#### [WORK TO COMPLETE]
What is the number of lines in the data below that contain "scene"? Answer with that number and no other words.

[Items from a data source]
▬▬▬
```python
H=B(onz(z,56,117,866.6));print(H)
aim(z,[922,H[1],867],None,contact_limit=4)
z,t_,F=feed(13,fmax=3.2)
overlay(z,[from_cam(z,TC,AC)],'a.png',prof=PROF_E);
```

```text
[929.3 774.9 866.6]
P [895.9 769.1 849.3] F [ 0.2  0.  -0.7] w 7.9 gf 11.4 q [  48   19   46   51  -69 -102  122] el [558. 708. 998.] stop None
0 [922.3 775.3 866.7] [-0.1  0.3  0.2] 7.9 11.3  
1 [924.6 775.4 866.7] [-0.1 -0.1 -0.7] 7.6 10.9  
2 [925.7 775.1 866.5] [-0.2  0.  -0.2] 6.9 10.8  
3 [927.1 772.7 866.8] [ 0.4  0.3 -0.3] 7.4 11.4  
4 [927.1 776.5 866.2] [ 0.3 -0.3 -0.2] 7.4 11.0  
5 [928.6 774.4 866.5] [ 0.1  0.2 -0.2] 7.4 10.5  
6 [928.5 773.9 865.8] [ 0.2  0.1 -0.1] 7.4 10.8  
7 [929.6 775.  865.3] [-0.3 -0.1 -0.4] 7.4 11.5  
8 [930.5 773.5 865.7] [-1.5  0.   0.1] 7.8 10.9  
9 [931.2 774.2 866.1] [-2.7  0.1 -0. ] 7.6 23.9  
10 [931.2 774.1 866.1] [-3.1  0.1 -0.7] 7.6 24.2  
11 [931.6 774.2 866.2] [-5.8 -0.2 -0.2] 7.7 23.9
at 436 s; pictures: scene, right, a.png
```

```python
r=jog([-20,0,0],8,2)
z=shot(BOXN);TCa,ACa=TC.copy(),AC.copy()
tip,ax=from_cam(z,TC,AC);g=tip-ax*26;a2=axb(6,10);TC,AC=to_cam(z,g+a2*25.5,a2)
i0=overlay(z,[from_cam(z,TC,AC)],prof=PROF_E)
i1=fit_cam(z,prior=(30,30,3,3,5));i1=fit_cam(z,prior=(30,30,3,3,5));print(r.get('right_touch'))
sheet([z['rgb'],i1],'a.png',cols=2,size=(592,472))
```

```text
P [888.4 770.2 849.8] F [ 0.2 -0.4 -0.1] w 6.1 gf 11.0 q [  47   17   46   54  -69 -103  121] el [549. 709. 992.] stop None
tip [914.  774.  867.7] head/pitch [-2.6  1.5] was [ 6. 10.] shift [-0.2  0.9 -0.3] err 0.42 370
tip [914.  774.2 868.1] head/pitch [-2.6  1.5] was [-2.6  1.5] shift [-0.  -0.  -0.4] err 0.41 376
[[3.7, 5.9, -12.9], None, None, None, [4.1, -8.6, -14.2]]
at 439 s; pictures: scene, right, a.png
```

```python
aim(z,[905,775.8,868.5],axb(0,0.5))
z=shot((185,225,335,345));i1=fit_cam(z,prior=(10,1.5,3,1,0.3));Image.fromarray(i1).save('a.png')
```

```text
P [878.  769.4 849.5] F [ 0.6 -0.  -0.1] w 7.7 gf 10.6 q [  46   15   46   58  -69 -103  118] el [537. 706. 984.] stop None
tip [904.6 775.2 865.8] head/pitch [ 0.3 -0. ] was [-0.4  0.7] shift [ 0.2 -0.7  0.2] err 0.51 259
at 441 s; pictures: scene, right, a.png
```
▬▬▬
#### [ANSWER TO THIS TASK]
3